Unstable magnetic reconnection self-generates turbulence

TL;DR

This study demonstrates how unstable magnetic reconnection can self-generate turbulence through a three-dimensional current-sheet instability, leading to a transition from laminar flow to fully developed turbulence without external forcing.

Contribution

The paper introduces high-resolution 3D simulations showing self-sustained turbulence arising from magnetic reconnection in magnetohydrodynamic flows, highlighting the role of current-sheet instability.

Findings

Reconnection transitions from laminar to turbulent flow.

Current-sheet instability triggers stochastic reconnection.
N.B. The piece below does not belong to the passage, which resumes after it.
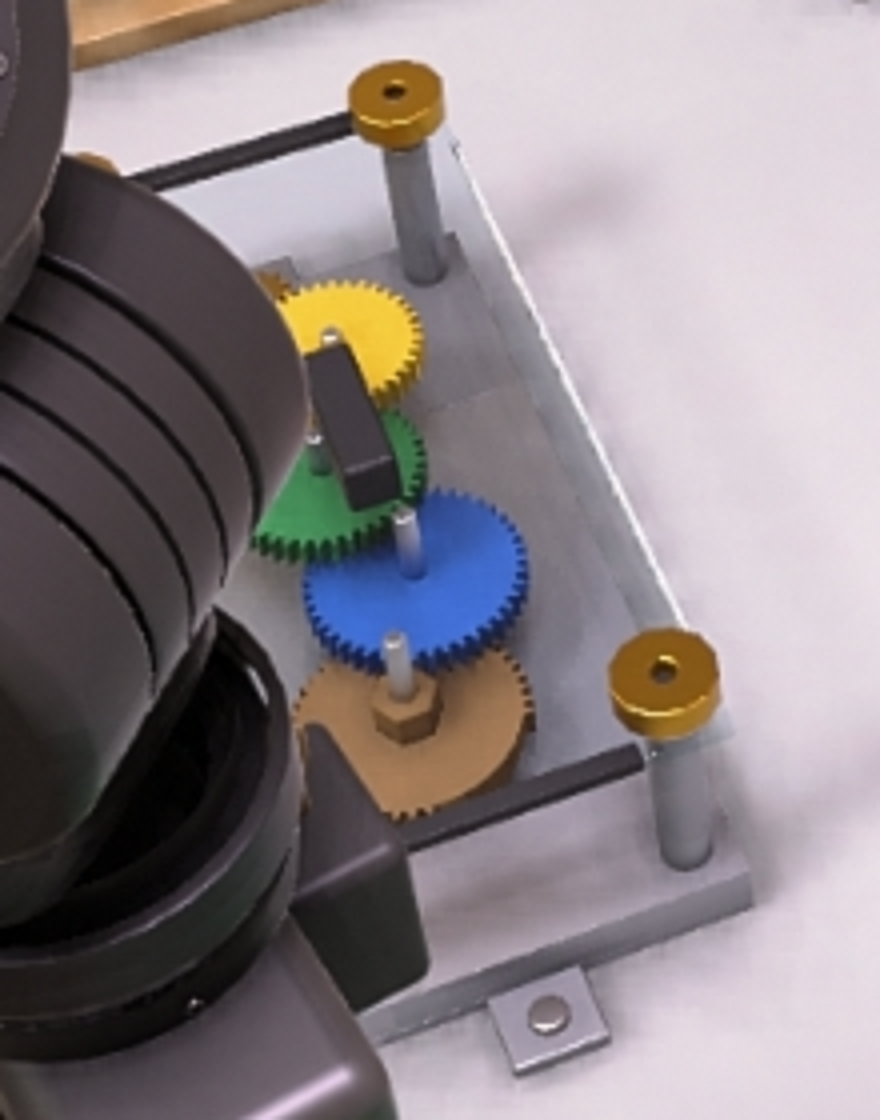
Turbulent energy is transferred from magnetic to kinetic fields.

Abstract

Magnetic reconnection and turbulence are deeply intertwined in magnetohydrodynamic flows, yet how reconnection self-generates turbulence remains unclear. Using an ensemble of high-resolution three-dimensional direct numerical simulations of an unstable magnetised jet with an initially weak mean field, we demonstrate a self-sustained transition from laminar reconnection to fully developed turbulence in the absence of external forcing. We show that a three-dimensional current-sheet instability triggers stochastic reconnection, leading to persistent turbulent energy injection. Energy-budget analysis reveals that the coupling between the turbulent electromotive force and the magnetic mean shear dominates turbulent production, with magnetic fluctuations subsequently transferring energy to the kinetic field through a nonlinear cascade.